The Chief Minister arrived to review the situation in the aftermath of the violence and firmly resisted pressure from then Prime Minister Indira Gandhi to suspend the DM and the SP, saying “a difficult situation had been controlled well in time” by their “efficient handling” of the situation.
Had the Delhi Police also shown such firmness, it might have quelled the violent incidents that rocked the north-eastern parts of the capital, claiming 41 lives and injuring hundreds of othes.
With Banaras for starters, Sharma admits to the “timeless cliche that there never was a dull moment” in his career.
If the ravines of Chambal literally made him run through the terrain, sometimes in jeeps and often on foot, the postings in Agra, Bareilly, Benares (Varanasi), Banda, Farrukhabad, Aligarh, Allahabad (now Prayagraj), Meerut and Lucknow made him realise the significance of administering big districts.
“Some of these districts were politically significant while some were communally sensitive. In short, the police administration was often sitting on a tinderbox,” Sharma writes.
Aligarh, in particular, taught him “the importance of communicating with the civil society and winning their confidence. It was there that I discovered an effective way to win over local youngsters…through sports”, a practice that Sharma would replicate not only in the civilian-police interface in other areas but within the force itself to develop esprit de corps.
Sharma writes about the meticulous planning that went into the elimination of five dreaded gangsters – Omkar Singh Yadav (Bareilly), Phoola (Chambal), Jarman Singh, Sheodan Kachhi (both Farrukhabad) and Sriprakash Shukla (originally from Gorakhpur who was gunned down after an inter-state chase. The credit for eliminating these dacoits rightly goes to Sharma and earned him two President’s Police Medals for Gallantry.
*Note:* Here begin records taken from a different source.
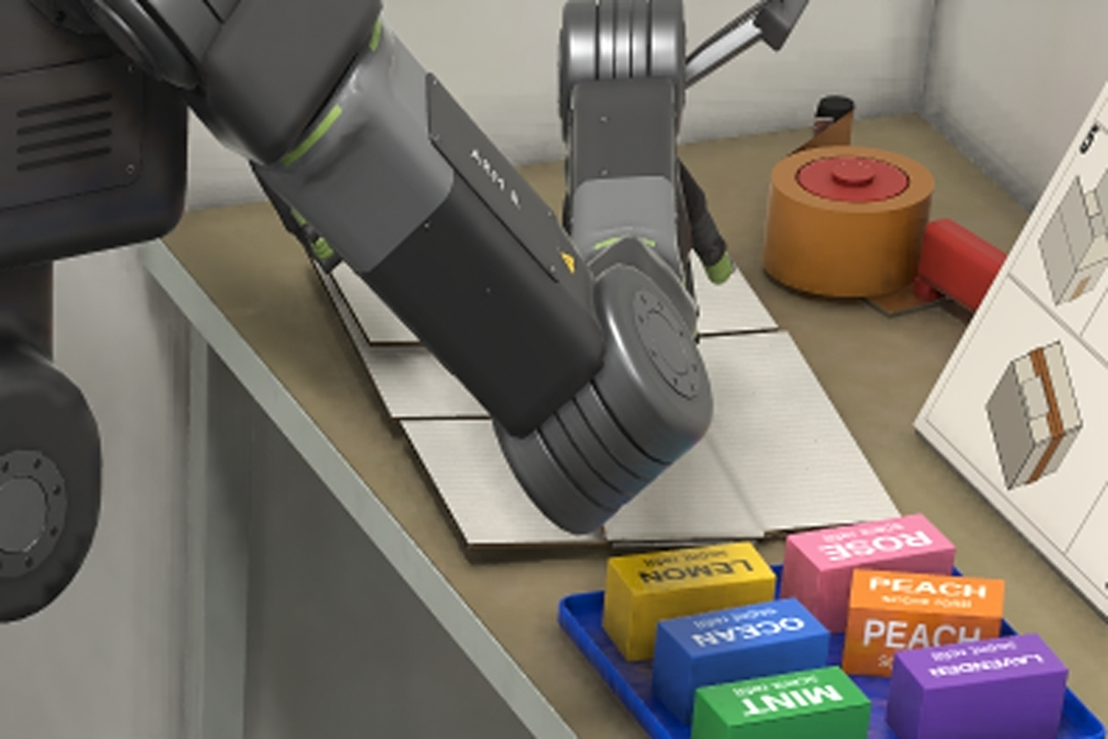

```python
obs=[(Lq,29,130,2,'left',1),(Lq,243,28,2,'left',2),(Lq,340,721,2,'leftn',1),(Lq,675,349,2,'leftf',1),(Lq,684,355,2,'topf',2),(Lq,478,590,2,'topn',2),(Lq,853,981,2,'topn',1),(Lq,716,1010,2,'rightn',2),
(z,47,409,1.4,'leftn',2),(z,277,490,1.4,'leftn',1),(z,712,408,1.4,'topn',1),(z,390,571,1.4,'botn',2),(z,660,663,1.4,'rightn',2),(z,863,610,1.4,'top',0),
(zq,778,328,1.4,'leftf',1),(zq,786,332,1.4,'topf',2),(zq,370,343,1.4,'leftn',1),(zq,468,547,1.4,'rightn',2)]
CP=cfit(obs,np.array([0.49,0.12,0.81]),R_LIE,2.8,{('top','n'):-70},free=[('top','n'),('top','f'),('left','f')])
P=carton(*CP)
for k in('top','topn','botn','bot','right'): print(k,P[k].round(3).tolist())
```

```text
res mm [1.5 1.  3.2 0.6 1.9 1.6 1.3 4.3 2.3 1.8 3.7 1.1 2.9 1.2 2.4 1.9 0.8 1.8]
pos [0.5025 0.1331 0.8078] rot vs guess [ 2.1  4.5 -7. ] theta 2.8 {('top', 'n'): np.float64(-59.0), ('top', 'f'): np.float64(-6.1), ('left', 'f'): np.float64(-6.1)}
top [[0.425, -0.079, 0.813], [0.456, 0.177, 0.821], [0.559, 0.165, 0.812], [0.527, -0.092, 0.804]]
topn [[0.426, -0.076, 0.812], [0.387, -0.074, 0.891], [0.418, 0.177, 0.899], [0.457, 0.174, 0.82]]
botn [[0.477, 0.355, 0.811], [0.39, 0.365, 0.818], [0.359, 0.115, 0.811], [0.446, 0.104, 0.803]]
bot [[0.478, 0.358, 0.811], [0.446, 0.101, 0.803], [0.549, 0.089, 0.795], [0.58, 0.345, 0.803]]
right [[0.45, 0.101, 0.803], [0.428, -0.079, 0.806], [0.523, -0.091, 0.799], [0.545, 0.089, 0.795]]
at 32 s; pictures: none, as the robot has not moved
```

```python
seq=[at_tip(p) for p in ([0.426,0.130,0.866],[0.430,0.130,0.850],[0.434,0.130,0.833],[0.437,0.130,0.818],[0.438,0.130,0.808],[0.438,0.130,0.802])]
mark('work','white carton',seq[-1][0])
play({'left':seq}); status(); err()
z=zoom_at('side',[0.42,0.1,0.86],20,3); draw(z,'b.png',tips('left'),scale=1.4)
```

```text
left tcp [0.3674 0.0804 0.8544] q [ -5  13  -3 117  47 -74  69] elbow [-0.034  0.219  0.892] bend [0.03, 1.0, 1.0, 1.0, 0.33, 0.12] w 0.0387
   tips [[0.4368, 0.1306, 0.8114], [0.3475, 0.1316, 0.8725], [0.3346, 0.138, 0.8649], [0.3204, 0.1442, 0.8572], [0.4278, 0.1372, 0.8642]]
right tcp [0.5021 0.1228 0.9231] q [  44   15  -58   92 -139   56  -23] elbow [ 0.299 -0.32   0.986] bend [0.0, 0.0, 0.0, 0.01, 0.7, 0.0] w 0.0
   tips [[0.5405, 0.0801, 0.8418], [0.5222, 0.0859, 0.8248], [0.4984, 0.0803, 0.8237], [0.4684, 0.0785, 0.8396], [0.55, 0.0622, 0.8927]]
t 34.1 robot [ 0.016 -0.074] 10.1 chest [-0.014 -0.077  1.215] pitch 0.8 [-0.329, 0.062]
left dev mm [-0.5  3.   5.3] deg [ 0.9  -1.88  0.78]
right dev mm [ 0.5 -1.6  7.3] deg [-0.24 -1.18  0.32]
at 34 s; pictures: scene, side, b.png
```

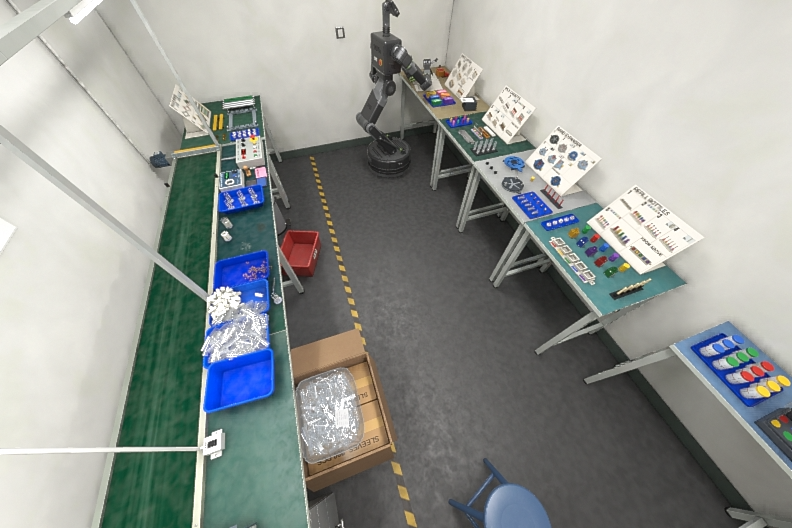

Sharma surprisingly whizzes through his three years as the Delhi Police Commissioner, devoting just 23 pages to a period during which the force scored four major successes – the cricket match-fixing case of 2000 (in which bookie Sanjeev Chawla has just been extradited from Britain), the Red Fort terrorist attack of December 22, 2000, nabbing the murderer of reformed bandit Phoolan Devi and snaring the conspirators of the December 13, 2001 attack on Parliament.
Still, “Biting the Bullet” is a valuable addition to the slowly growing literature on policing in India.